I Believe In Love
I Believe in Love
“Churches and dictators, politics and papers,
Everything crumbles, sooner or later,
But love.
I believe in love.”–Elton John, Believe
A week before Christmas, 2023, and six months before my diagnosis, I began researching something I’d read about the previous summer. I’m not sure what prompted me to look it up that Saturday; probably, it was just boredom. My wife was gone to brunch, and it was a cozy weekend morning.
I’ve always had a complicated relationship with religion. Throughout my adult life, I’ve read extensively on many faith traditions, old and new, and always found them both fascinating and (nearly always) troubling in one way or another. Most of them–especially these days–want you to subscribe to the notion that they are the “one truth”. Some take this as far as suggesting that anyone who does not believe the same is inherently evil or will be subject to eternal torture in the next life. Christianity, especially the flavors practiced in America, is particularly heavy-handed about such things. Even as a child, I struggled, then rejected, that idea. Most people are born into the faith of their family; a comparatively small number convert; a larger number, at least in the United States, end up either accepting or drifting away from their family’s faith if it doesn’t set well with them.
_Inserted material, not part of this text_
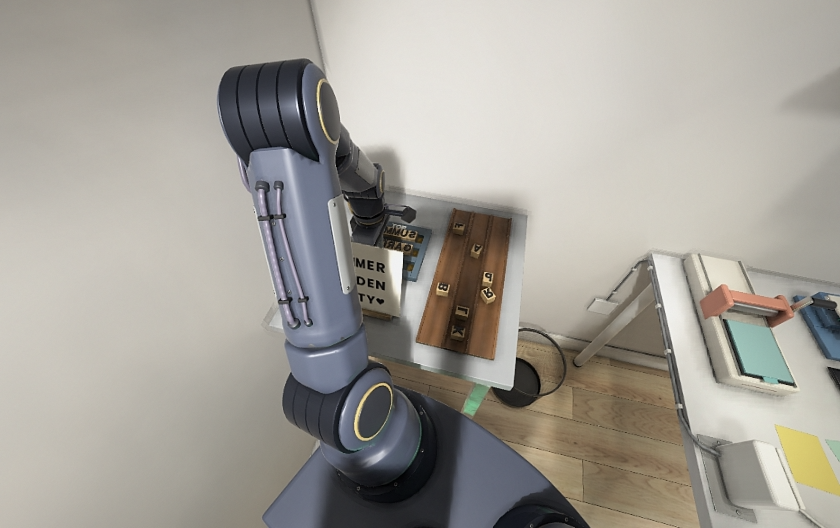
Since my late teens or early twenties, I’ve basically believed that it matters less which doctrine you follow than what you do with and make of your life while you’re here. If there is a higher power that is as loving and just as the world’s religions generally want us to believe, then that is what will matter. If there is not, then you have made the most of your brief time here by making the world a better place.
But there was no name for what I thought or believed or practiced. I just went on reading about Judaism, about ancient Egyptian gods and goddesses, Celtic mythology, or the Gnostic Gospels (among countless others), taking what felt right from them, and doing my best to be a kind and good human. (These themes and related research have frequently made it into my novels and short stories.)
So it was with curiosity, but no real expectations, that I started reading about Unitarian Universalism—a faith tradition that had its roots in Christianity, but which had, in the intervening centuries, far outgrown them. It is a faith based on shared values and human decency. It does not preclude you from believing in other faiths while practicing it at the same time. It expounds the virtues of “deeds over creeds” and teaches that our actions in this life matter. It takes wisdom from many sources, including from the major world religions, humanism, reason, science, and history. It says that we are all part of an interconnected web of life on Earth, and that we should respect that life. It embraces diversity, including members of many ethnic and religious backgrounds, as well as those from the LGBTQ+ community. Most of all, it teaches love and tolerance. “Love at the center,” is the expression of its core values.
In short, it was a group of people with a faith tradition that nurtured and valued the life I was already trying to live, but in a better, more explicit way. It gave words to the things I felt but had either been unable or afraid to articulate. These were, it seemed, my people.
Locally, there was a fairly large congregation of Unitarian Universalists, I discovered. Over the next two and a half months, my wife and I watched their services online, and I continued to research and learn more about the UU faith and its history. It spoke to me as no other faith had. It didn’t tell me what to believe or what to think; it was open to a diversity of thought unlike any other tradition. Its focus on common values of decency, charity, the welfare of our fellow humans and the planet, were all the kinds of things that inspired me. And the UUs did not hide or excuse the times in their history where they had fallen short. On the contrary, they took lessons from those failures, vowing to remember and not to repeat them. Yes, these were indeed my people.
As my wife and I endured the loss of our beloved dog, Monkey, coped with my initial hospitalization, and then faced the reality of my MDS diagnosis, we also increasingly became more interested in Unitarian Universalism. We started attending services in person in March of 2024, and in May, just a little less than two weeks before my diagnosis, we officially became members.
Through our local congregation, we have met some of the most amazing people it’s been my privilege to know in my life, and some of them have become among our dearest of friends. Over the last two years it has provided comfort and solace during trying times, both for us personally and as we struggle against an increasingly fascist government here in the US which rejects the values we hold dear. (Not to mention its disdain for those of us with disabilities or its determination to destroy the healthcare and medical science that I desperately need.)
Whether it was a higher power, the universe, dumb luck, or just coincidence, we found Unitarian Universalism just at the moment when we would need it most. For that, I am eternally grateful.
Whatever you believe, believe in love–and keep it at the center of your life.